Column: A simple change can improve health care

Note: This column originally published in the Richmond-Times Dispatch on Jan. 21, 2023.

By Meredith Joyner

Virginians in every corner of the commonwealth risk having surgery – even emergency surgery – delayed because the available anesthesia experts are being underutilized.

In today’s challenging health care environment, our legislators could address this through a simple change in the language regulating certified registered nurse anesthetists (CRNAs). Instead of requiring that CRNAs be supervised by a physician, podiatrist or dentist, lawmakers could require that CRNAs work in consultation with these medical colleagues.

Virginia is one of only a handful of states to continue having supervision language as a requirement for CRNAs, making it an outlier.

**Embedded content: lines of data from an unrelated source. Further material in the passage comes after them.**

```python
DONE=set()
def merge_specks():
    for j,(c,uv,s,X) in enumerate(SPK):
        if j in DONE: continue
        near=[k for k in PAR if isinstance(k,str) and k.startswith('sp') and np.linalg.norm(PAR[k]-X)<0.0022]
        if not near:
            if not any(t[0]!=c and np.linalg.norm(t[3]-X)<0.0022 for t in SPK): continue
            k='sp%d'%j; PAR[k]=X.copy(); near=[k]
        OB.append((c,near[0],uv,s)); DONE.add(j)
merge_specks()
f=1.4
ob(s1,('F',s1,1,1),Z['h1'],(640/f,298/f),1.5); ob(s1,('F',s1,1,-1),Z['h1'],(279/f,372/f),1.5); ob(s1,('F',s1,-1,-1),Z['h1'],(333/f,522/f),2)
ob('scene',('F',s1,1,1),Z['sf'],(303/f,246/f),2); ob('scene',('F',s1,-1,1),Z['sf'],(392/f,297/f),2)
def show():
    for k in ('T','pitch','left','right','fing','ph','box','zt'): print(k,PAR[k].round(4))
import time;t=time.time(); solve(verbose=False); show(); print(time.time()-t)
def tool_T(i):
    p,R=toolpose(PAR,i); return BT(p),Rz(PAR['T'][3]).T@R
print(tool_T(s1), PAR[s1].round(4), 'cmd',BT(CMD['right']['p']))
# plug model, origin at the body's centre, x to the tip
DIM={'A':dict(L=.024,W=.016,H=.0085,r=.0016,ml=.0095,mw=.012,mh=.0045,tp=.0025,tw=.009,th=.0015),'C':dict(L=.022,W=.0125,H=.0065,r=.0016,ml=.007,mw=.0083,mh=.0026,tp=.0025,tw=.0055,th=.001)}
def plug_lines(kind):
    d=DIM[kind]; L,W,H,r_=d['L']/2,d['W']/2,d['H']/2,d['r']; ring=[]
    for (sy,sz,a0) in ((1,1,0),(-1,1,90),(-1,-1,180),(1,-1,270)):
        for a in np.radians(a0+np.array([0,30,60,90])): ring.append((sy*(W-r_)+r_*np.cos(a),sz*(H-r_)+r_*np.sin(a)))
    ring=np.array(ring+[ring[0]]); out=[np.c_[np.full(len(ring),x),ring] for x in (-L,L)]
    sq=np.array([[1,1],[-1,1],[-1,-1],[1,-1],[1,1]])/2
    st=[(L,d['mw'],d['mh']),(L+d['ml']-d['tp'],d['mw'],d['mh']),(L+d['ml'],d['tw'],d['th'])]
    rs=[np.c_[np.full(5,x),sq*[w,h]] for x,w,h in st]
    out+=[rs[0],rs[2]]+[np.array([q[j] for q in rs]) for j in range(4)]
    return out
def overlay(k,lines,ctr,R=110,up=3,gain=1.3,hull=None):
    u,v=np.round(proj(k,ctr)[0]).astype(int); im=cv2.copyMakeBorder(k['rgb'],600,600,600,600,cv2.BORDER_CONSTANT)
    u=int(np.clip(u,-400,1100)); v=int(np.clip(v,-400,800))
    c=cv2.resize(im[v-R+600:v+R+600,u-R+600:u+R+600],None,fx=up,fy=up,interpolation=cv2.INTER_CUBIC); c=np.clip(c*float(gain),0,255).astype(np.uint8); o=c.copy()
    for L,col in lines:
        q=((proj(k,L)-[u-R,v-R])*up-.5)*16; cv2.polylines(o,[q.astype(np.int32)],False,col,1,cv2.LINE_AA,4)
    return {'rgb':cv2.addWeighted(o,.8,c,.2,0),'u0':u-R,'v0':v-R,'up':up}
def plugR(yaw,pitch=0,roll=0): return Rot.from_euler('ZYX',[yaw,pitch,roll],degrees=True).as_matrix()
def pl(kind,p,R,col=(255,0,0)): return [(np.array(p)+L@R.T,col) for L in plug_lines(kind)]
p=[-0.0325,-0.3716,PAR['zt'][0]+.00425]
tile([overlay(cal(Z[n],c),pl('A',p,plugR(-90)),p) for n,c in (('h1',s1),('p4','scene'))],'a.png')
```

By modernizing the language that governs the practice of CRNAs to allow for consultation, legislators would help hospitals and surgical facilities fully use all of the anesthesia experts available to them, resulting in care for more patients needing surgery.

Not only is the current supervision requirement unnecessary, it’s inconsistent throughout the commonwealth. In military hospitals across the country and in Virginia, CRNAs practice to the full extent of their training and education and without physician supervision. Many facilities in Virginia have already decided to efficiently maximize their workforce by allowing CRNAs to independently administer anesthesia, while interpreting supervision to mean oversight provided by a physician with no specialized training in anesthesia.

This interpretation creates unfounded liability issues and undermines the vast expertise of the CRNA. Furthermore, in hospitals that require a physician anesthesiologist to oversee one or more CRNAs, costs are driven up for facilities and patients and can often delay surgeries if a physician anesthesiologist isn’t available. Given the expertise of CRNAs and physician anesthesiologists, facilities should be able to choose the anesthesia delivery model that best fits their patients’ needs and should not be held hostage by unclear language.

Legislators need to modernize this language, which is more reflective of current day practice around the nation, by passing legislation allowing CRNAs to work in consultation with their medical partners. After all, CRNAs get the same training and use the same textbooks and techniques as our physician anesthetist counterparts. CRNAs have been providing high-quality, cost-effective anesthesia care for more than 160 years – in fact, nurse anesthetists are the original anesthesia providers.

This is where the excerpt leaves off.